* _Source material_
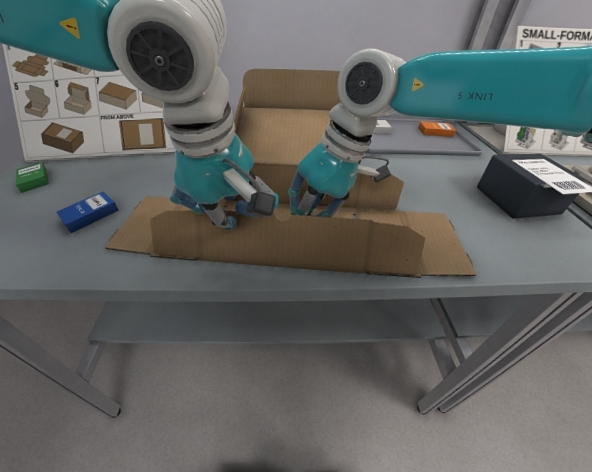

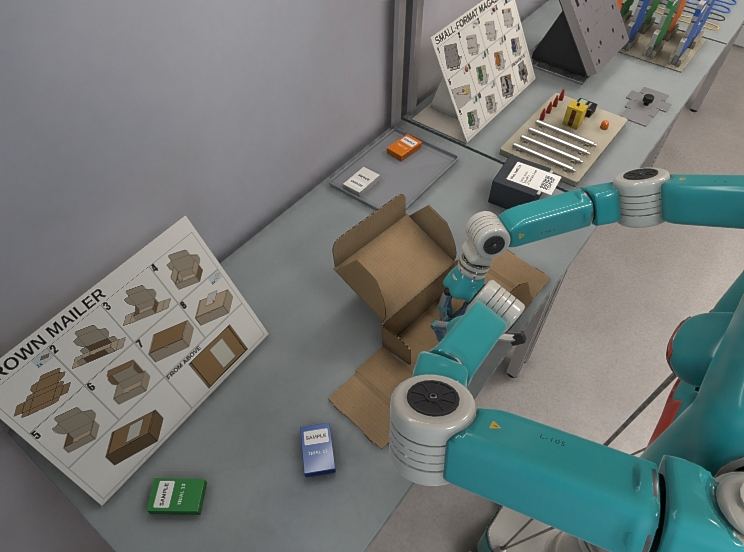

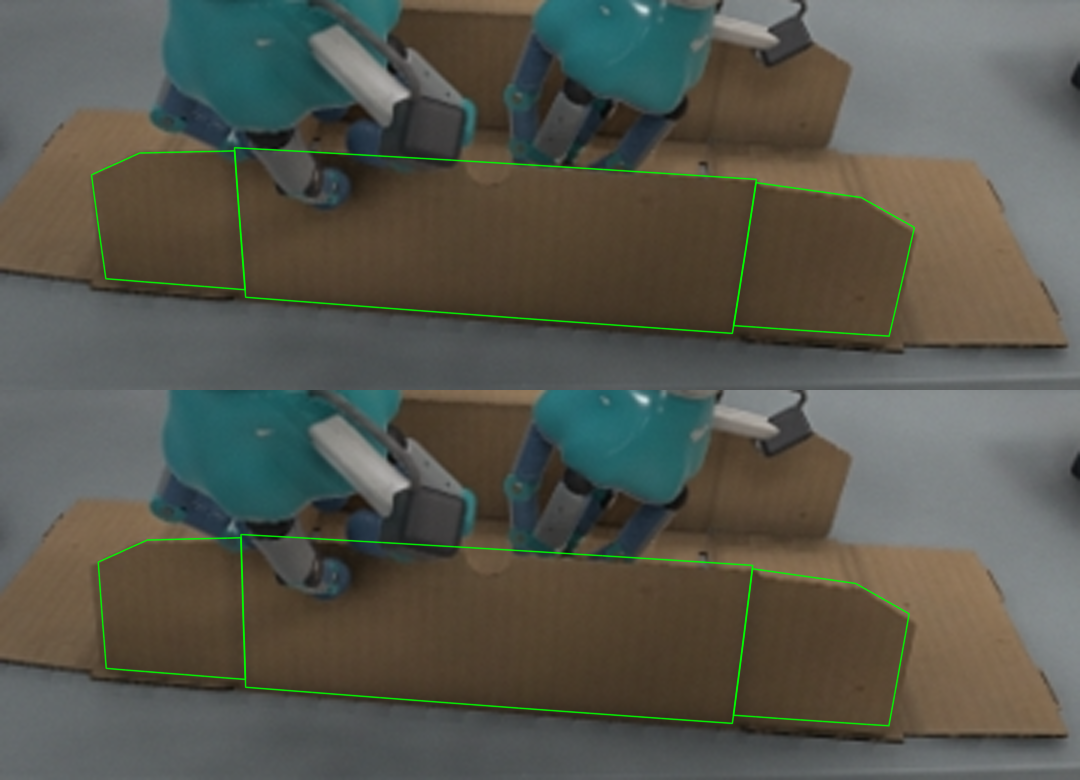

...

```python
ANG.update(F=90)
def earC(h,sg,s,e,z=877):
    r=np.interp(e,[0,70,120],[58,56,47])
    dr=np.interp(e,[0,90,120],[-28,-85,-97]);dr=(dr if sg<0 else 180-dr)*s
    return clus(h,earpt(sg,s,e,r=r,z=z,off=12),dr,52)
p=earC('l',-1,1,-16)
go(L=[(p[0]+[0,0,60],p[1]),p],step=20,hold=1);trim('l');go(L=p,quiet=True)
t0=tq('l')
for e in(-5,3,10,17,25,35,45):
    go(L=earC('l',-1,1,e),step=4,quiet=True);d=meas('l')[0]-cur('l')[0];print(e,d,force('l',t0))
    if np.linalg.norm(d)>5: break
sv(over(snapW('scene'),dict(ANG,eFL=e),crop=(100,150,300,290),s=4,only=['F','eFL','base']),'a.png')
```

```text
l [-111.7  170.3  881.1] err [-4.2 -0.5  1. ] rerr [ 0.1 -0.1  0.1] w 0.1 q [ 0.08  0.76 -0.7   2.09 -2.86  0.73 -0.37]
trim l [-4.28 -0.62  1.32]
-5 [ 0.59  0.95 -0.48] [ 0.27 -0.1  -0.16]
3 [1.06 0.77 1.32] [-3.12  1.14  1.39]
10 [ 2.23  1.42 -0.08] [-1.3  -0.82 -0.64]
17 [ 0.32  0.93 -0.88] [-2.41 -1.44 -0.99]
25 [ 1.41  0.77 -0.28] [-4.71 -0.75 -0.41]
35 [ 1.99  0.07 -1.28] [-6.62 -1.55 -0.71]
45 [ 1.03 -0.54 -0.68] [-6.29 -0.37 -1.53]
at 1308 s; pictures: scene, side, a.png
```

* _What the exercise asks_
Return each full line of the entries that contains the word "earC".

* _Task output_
def earC(h,sg,s,e,z=877):
p=earC('l',-1,1,-16)
    go(L=earC('l',-1,1,e),step=4,quiet=True);d=meas('l')[0]-cur('l')[0];print(e,d,force('l',t0))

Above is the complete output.